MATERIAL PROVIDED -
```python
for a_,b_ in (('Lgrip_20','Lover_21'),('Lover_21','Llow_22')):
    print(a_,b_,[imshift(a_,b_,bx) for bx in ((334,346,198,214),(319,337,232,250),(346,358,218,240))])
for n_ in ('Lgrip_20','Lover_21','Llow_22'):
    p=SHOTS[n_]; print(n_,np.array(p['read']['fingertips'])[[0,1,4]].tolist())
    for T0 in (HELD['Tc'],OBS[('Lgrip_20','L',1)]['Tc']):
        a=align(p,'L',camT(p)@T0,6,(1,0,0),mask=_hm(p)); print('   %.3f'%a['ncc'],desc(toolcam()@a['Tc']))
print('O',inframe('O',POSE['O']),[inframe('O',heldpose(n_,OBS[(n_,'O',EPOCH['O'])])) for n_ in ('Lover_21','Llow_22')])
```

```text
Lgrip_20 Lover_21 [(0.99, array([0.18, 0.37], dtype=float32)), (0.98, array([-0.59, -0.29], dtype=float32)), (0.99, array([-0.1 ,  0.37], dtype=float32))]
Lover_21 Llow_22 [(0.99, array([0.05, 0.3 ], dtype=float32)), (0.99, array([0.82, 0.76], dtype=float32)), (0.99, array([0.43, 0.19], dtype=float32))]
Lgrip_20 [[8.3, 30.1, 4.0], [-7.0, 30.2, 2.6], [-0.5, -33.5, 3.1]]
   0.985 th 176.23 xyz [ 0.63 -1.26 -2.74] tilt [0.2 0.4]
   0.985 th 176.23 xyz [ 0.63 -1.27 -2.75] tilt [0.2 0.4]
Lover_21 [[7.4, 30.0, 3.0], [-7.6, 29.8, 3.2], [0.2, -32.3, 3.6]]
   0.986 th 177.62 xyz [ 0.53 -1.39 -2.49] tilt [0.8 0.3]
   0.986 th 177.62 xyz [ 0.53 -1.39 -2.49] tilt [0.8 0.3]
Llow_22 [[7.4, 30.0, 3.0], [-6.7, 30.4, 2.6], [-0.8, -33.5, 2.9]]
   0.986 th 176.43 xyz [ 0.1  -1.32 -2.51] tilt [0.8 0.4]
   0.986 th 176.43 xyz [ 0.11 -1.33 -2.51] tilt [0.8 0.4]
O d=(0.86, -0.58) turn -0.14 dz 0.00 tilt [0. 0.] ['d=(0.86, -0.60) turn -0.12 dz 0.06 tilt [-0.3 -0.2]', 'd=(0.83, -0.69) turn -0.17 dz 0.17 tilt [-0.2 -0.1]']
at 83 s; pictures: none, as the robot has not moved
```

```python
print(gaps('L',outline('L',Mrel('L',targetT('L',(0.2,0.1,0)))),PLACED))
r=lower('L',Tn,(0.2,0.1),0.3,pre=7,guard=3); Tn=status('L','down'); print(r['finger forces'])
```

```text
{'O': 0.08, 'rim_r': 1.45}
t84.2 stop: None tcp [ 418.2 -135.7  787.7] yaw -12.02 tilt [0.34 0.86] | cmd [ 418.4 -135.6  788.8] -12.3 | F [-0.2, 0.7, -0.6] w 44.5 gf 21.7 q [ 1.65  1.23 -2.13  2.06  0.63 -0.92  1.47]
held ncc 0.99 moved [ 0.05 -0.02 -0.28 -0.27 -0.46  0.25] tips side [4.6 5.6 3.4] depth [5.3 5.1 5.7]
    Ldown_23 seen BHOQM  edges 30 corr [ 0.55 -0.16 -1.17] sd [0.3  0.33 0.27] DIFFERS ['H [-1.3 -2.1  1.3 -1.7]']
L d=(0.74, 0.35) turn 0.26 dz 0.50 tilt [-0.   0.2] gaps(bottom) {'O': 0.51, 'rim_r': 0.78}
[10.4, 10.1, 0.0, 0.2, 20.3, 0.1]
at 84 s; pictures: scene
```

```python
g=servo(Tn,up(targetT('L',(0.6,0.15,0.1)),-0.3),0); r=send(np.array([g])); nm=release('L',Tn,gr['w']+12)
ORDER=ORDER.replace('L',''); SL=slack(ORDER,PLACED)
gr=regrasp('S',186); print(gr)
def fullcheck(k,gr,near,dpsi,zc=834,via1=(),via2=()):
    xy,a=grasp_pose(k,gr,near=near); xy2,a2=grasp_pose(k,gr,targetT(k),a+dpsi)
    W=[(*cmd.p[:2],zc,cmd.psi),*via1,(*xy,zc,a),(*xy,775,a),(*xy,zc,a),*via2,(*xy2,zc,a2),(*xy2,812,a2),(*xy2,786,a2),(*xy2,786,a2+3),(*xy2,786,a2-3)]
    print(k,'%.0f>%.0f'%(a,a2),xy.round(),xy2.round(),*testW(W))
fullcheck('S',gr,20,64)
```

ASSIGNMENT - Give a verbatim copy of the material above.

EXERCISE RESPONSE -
```python
for a_,b_ in (('Lgrip_20','Lover_21'),('Lover_21','Llow_22')):
    print(a_,b_,[imshift(a_,b_,bx) for bx in ((334,346,198,214),(319,337,232,250),(346,358,218,240))])
for n_ in ('Lgrip_20','Lover_21','Llow_22'):
    p=SHOTS[n_]; print(n_,np.array(p['read']['fingertips'])[[0,1,4]].tolist())
    for T0 in (HELD['Tc'],OBS[('Lgrip_20','L',1)]['Tc']):
        a=align(p,'L',camT(p)@T0,6,(1,0,0),mask=_hm(p)); print('   %.3f'%a['ncc'],desc(toolcam()@a['Tc']))
print('O',inframe('O',POSE['O']),[inframe('O',heldpose(n_,OBS[(n_,'O',EPOCH['O'])])) for n_ in ('Lover_21','Llow_22')])
```

```text
Lgrip_20 Lover_21 [(0.99, array([0.18, 0.37], dtype=float32)), (0.98, array([-0.59, -0.29], dtype=float32)), (0.99, array([-0.1 ,  0.37], dtype=float32))]
Lover_21 Llow_22 [(0.99, array([0.05, 0.3 ], dtype=float32)), (0.99, array([0.82, 0.76], dtype=float32)), (0.99, array([0.43, 0.19], dtype=float32))]
Lgrip_20 [[8.3, 30.1, 4.0], [-7.0, 30.2, 2.6], [-0.5, -33.5, 3.1]]
   0.985 th 176.23 xyz [ 0.63 -1.26 -2.74] tilt [0.2 0.4]
   0.985 th 176.23 xyz [ 0.63 -1.27 -2.75] tilt [0.2 0.4]
Lover_21 [[7.4, 30.0, 3.0], [-7.6, 29.8, 3.2], [0.2, -32.3, 3.6]]
   0.986 th 177.62 xyz [ 0.53 -1.39 -2.49] tilt [0.8 0.3]
   0.986 th 177.62 xyz [ 0.53 -1.39 -2.49] tilt [0.8 0.3]
Llow_22 [[7.4, 30.0, 3.0], [-6.7, 30.4, 2.6], [-0.8, -33.5, 2.9]]
   0.986 th 176.43 xyz [ 0.1  -1.32 -2.51] tilt [0.8 0.4]
   0.986 th 176.43 xyz [ 0.11 -1.33 -2.51] tilt [0.8 0.4]
O d=(0.86, -0.58) turn -0.14 dz 0.00 tilt [0. 0.] ['d=(0.86, -0.60) turn -0.12 dz 0.06 tilt [-0.3 -0.2]', 'd=(0.83, -0.69) turn -0.17 dz 0.17 tilt [-0.2 -0.1]']
at 83 s; pictures: none, as the robot has not moved
```

```python
print(gaps('L',outline('L',Mrel('L',targetT('L',(0.2,0.1,0)))),PLACED))
r=lower('L',Tn,(0.2,0.1),0.3,pre=7,guard=3); Tn=status('L','down'); print(r['finger forces'])
```

```text
{'O': 0.08, 'rim_r': 1.45}
t84.2 stop: None tcp [ 418.2 -135.7  787.7] yaw -12.02 tilt [0.34 0.86] | cmd [ 418.4 -135.6  788.8] -12.3 | F [-0.2, 0.7, -0.6] w 44.5 gf 21.7 q [ 1.65  1.23 -2.13  2.06  0.63 -0.92  1.47]
held ncc 0.99 moved [ 0.05 -0.02 -0.28 -0.27 -0.46  0.25] tips side [4.6 5.6 3.4] depth [5.3 5.1 5.7]
    Ldown_23 seen BHOQM  edges 30 corr [ 0.55 -0.16 -1.17] sd [0.3  0.33 0.27] DIFFERS ['H [-1.3 -2.1  1.3 -1.7]']
L d=(0.74, 0.35) turn 0.26 dz 0.50 tilt [-0.   0.2] gaps(bottom) {'O': 0.51, 'rim_r': 0.78}
[10.4, 10.1, 0.0, 0.2, 20.3, 0.1]
at 84 s; pictures: scene
```

```python
g=servo(Tn,up(targetT('L',(0.6,0.15,0.1)),-0.3),0); r=send(np.array([g])); nm=release('L',Tn,gr['w']+12)
ORDER=ORDER.replace('L',''); SL=slack(ORDER,PLACED)
gr=regrasp('S',186); print(gr)
def fullcheck(k,gr,near,dpsi,zc=834,via1=(),via2=()):
    xy,a=grasp_pose(k,gr,near=near); xy2,a2=grasp_pose(k,gr,targetT(k),a+dpsi)
    W=[(*cmd.p[:2],zc,cmd.psi),*via1,(*xy,zc,a),(*xy,775,a),(*xy,zc,a),*via2,(*xy2,zc,a2),(*xy2,812,a2),(*xy2,786,a2),(*xy2,786,a2+3),(*xy2,786,a2-3)]
    print(k,'%.0f>%.0f'%(a,a2),xy.round(),xy2.round(),*testW(W))
fullcheck('S',gr,20,64)
```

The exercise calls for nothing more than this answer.